United States v. John Frank Galante and Theodore N. Cameriero

547 F.2d 733, 1976 U.S. App. LEXIS 5835
CourtCourt of Appeals for the Second Circuit
DecidedDecember 14, 1976
Docket308, 350, Dockets 76-1165, 76-1308
StatusPublished
Cited by43 cases

This text of 547 F.2d 733 (United States v. John Frank Galante and Theodore N. Cameriero) is published on Counsel Stack Legal Research, covering Court of Appeals for the Second Circuit primary law. Counsel Stack provides free access to over 12 million legal documents including statutes, case law, regulations, and constitutions.

Bluebook
United States v. John Frank Galante and Theodore N. Cameriero, 547 F.2d 733, 1976 U.S. App. LEXIS 5835 (2d Cir. 1976).

Opinions

MESKILL, Circuit Judge:

After a jury trial before the late Judge Judd, appellants were convicted of possessing and conspiring to possess a quantity of Nikkor camera lenses stolen from interstate commerce, in violation of 18 U.S.C. §§ 659, 371. Appellant Cameriero, whose true name is Frank Ranzie, was sentenced to concurrent prison terms of four years.
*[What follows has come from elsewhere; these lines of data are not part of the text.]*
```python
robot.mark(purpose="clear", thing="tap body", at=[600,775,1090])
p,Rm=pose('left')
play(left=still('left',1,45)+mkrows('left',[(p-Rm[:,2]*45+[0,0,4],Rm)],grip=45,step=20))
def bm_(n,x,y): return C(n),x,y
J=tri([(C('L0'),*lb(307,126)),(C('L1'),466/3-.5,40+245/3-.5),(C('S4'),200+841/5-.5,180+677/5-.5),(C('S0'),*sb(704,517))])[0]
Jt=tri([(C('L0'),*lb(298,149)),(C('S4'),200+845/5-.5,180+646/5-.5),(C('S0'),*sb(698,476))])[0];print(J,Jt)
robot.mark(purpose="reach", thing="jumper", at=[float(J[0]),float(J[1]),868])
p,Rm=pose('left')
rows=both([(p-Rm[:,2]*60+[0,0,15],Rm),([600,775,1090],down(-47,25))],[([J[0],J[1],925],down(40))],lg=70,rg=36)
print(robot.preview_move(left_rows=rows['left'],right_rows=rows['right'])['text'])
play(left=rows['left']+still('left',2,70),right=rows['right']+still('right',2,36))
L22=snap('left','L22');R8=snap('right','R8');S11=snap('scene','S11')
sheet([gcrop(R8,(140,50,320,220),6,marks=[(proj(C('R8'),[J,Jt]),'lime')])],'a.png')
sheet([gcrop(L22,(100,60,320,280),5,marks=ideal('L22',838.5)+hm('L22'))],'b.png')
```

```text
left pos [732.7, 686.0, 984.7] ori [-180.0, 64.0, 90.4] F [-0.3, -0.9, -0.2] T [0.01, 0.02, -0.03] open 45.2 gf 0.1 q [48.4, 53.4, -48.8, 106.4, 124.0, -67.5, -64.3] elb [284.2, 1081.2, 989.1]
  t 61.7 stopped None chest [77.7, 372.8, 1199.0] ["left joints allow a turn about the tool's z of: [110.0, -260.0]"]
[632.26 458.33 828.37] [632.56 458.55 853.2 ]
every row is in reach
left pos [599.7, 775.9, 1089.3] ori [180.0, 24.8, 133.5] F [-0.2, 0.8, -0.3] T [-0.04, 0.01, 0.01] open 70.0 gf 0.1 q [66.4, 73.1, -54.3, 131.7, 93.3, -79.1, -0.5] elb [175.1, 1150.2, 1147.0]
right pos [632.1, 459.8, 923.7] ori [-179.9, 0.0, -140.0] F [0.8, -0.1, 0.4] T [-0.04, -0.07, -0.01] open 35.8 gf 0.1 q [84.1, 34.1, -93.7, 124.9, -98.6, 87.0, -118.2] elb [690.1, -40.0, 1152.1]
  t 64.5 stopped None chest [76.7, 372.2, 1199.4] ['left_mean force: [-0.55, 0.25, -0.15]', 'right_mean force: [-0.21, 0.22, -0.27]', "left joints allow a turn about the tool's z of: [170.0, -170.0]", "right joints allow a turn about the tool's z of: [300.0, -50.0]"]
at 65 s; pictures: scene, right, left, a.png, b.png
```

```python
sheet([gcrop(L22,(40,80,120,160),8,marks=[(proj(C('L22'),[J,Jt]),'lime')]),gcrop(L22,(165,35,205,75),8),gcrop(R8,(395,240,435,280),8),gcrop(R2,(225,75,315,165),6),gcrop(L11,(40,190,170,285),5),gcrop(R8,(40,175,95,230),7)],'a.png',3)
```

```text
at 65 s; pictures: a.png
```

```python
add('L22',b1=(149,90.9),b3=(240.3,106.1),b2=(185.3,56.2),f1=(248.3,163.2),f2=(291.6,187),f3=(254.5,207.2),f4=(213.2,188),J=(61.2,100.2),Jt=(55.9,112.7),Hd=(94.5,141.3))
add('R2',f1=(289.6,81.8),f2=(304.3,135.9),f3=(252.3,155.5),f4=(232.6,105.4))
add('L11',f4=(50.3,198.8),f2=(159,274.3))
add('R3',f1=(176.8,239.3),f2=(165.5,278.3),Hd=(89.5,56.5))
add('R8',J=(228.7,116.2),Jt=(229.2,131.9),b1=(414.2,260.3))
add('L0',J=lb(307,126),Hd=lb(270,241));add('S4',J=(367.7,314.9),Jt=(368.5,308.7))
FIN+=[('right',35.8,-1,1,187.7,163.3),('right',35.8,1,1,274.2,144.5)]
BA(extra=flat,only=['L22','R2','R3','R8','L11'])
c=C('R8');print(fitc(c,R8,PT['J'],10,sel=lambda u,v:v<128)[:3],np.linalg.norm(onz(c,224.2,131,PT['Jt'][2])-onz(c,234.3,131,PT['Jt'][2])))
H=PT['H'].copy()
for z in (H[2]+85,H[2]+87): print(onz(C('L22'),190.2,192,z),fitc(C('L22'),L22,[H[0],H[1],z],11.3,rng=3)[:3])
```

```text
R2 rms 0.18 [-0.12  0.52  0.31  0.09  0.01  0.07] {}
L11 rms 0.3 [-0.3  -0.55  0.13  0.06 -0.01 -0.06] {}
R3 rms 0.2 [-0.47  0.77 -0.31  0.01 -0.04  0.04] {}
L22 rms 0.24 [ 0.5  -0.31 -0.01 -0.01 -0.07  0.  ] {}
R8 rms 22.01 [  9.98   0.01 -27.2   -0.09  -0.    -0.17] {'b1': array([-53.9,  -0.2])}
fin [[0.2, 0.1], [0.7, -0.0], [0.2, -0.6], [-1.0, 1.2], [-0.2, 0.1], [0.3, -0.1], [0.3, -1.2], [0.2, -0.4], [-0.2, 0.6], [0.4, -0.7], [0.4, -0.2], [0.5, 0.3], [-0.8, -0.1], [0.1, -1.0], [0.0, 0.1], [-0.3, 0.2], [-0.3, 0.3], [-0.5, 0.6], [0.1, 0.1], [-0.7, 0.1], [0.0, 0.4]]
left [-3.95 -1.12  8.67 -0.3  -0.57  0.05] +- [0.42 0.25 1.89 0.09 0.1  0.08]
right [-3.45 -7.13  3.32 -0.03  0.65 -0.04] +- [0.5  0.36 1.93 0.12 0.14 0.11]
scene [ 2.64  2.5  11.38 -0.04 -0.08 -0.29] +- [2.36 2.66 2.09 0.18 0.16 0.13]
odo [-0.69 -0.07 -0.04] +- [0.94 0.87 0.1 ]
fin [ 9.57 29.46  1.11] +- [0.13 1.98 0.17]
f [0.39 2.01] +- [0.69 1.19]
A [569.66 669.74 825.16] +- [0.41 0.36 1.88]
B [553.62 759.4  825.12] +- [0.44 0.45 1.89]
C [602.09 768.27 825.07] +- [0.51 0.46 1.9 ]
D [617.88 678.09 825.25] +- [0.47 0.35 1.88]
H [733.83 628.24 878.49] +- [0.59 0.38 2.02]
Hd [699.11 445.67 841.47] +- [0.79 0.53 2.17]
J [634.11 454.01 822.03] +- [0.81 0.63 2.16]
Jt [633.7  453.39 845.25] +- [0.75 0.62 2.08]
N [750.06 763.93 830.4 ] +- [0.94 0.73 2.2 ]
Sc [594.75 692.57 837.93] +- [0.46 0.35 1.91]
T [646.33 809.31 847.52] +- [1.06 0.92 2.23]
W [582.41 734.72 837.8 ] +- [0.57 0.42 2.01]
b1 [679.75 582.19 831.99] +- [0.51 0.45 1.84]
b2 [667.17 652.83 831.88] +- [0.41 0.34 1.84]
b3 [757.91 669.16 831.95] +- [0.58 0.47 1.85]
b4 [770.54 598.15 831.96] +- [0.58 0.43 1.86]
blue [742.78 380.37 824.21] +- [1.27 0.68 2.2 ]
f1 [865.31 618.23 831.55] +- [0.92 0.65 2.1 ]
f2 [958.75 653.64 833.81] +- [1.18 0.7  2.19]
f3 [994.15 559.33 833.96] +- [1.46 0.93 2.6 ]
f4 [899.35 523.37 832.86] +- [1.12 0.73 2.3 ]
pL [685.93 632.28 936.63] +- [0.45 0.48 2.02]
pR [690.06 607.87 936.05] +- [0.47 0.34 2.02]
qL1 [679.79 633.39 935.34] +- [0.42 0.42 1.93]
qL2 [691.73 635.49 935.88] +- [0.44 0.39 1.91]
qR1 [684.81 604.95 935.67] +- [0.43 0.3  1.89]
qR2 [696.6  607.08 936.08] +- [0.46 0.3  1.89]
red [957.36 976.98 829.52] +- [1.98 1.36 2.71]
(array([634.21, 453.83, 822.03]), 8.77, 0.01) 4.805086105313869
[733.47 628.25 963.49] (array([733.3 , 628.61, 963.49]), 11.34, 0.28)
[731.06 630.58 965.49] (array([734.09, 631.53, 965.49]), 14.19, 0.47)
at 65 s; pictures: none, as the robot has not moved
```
Appellant Galante received a five-year sentence on the conspiracy count, and a sentence of two-years probation following his release from custody on the possession count. The only issue raised by Cameriero, and the only issue of substance raised by Galante, relates to the search for the lenses and their seizure. We affirm.

The facts of this case are not complicated. On March 22, 1975, 15 cartons of Nikkor lenses, along with a large quantity of radios and electronic calculators, were stolen from the Greenpoint Terminal Warehouse in Brooklyn. The goods were concealed in the basement of a store, the “Bristol Bargain Fair,” owned by Manachem Cohen, a co-conspirator who pled guilty and testified for the government. Cohen testified that Galante and an unknown person arranged for the storage of the stolen items after the theft.

On' April 4, 1975, Cohen was arrested while attempting to sell some of the stolen items. Five days later, FBI agents searched the Bristol Bargain Fair under a warrant. There they found the rest of the stolen goods, but did not remove them. The store was kept under surveillance. By this time Cohen had begun cooperating with the government. On April 11, Galante called Cohen, who insisted the goods be removed, and informed him that someone was coming to pick up the stolen items. Cameriero arrived in a truck, which he proceeded to load with the assistance of Cohen. Cameriero was then arrested by the agents who had kept the store under surveillance.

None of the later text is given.